Billot retrocedió un paso.

—¿Tú eres Gonchon? —preguntó.

—Amigos —dijo el hombre andrajoso—, he aquí uno que no me conoce, y que pregunta si es verdad que yo soy Gonchon.

La multitud soltó la carcajada. A todos aquellos hombres les pareció imposible que no se conociese a su orador favorito.

—¡Viva Gonchon! —gritaron dos o tres mil voces.

—Tomad —dijo Billot presentándole el papel.

—Amigos —gritó Gonchon después de haber leído y dando un golpecito en el hombro de Billot—, este es un hermano; Marat me le recomienda, y, por lo tanto, se puede contar con él.

—¿Cómo te llamas? —añadió volviéndose hacia el labrador.

—Me llamo Billot[19].

—Y yo —dijo Gonchon—, me llamo Hacha, y espero que nosotros dos haremos alguna cosa buena.

La multitud sonrió al oír este sangriento juego de palabras.

—Sí, sí: haremos alguna cosa —dijo.

—Y ¿qué vamos a hacer? —preguntaron algunas voces.

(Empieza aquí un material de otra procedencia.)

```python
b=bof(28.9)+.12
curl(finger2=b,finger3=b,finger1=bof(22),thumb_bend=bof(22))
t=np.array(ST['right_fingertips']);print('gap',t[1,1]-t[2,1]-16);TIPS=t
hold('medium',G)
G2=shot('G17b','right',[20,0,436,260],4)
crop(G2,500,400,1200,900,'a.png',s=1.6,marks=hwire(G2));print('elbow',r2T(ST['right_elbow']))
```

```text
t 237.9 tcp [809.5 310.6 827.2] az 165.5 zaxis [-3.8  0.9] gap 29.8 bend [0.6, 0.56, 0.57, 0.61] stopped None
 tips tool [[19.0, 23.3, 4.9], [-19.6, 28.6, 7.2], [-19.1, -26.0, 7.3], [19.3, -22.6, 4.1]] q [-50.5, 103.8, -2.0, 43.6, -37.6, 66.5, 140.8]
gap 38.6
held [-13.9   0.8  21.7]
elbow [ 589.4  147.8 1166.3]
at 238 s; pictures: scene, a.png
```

—¡Pardiez! —contestó Gonchon—. Pues vamos a tomar la Bastilla.

—Corriente —dijo Billot—, eso es lo que se llama hablar. Pero oye, bravo Gonchon: ¿de cuántos hombres dispones?

—De unos treinta mil.

—Pues treinta mil hombres de que dispones, veinte mil que van a llegarnos de los Inválidos, y diez mil que están ya aquí, es más de lo que necesitamos para triunfar.

—Y triunfaremos, —añadió Gonchon.

—Tal creo. Pues bien: reúne tus treinta mil hombres; yo entraré en la habitación del gobernador y le intimaré la rendición. Si se rinde, tanto mejor: así ahorraremos sangre. Si no se rinde, la sangre derramada caerá sobre su cabeza, y, en los tiempos que corremos, la sangre derramada por una causa injusta es de mal agüero. Preguntádselo a los alemanes.

—¿Cuánto tiempo estarás con el gobernador?

—Todo el tiempo que pueda, hasta que se ataque formalmente la Bastilla. Si es posible, tan luego como yo salga empezará el ataque.

—Está dicho.

—Supongo que no desconfías de mí —dijo Billot a Gonchon alargándole la mano.

—¡Yo! —respondió Gonchon con una sonrisa desdeñosa y apretando la mano que le presentaba el robusto campesino con un vigor que no hubiera creído encontrar en aquel cuerpo desmedrado. ¿Yo desconfiar de ti? Y ¿por qué? Si yo quisiera, a una sola palabra mía, a una señal, te haría machacar como si fueras de vidrio, aunque te pusieras al abrigo de esas torres que mañana habrán desaparecido; aunque te protegerían esos soldados que esta noche serán muertos o habrán dejado de existir. Anda, pues, y cuenta con Gonchon como él cuenta con Billot.

Billot quedó convencido y se encaminó a la puerta de la Bastilla, mientras su interlocutor se internaba en el arrabal, seguido de una muchedumbre que gritaba sin cesar:

—¡Viva Gonchon! ¡Viva el Mirabeau del pueblo!

—No sé cómo es el Mirabeau de los nobles —dijo Pitou al tío Billot—, pero el nuestro me parece muy feo.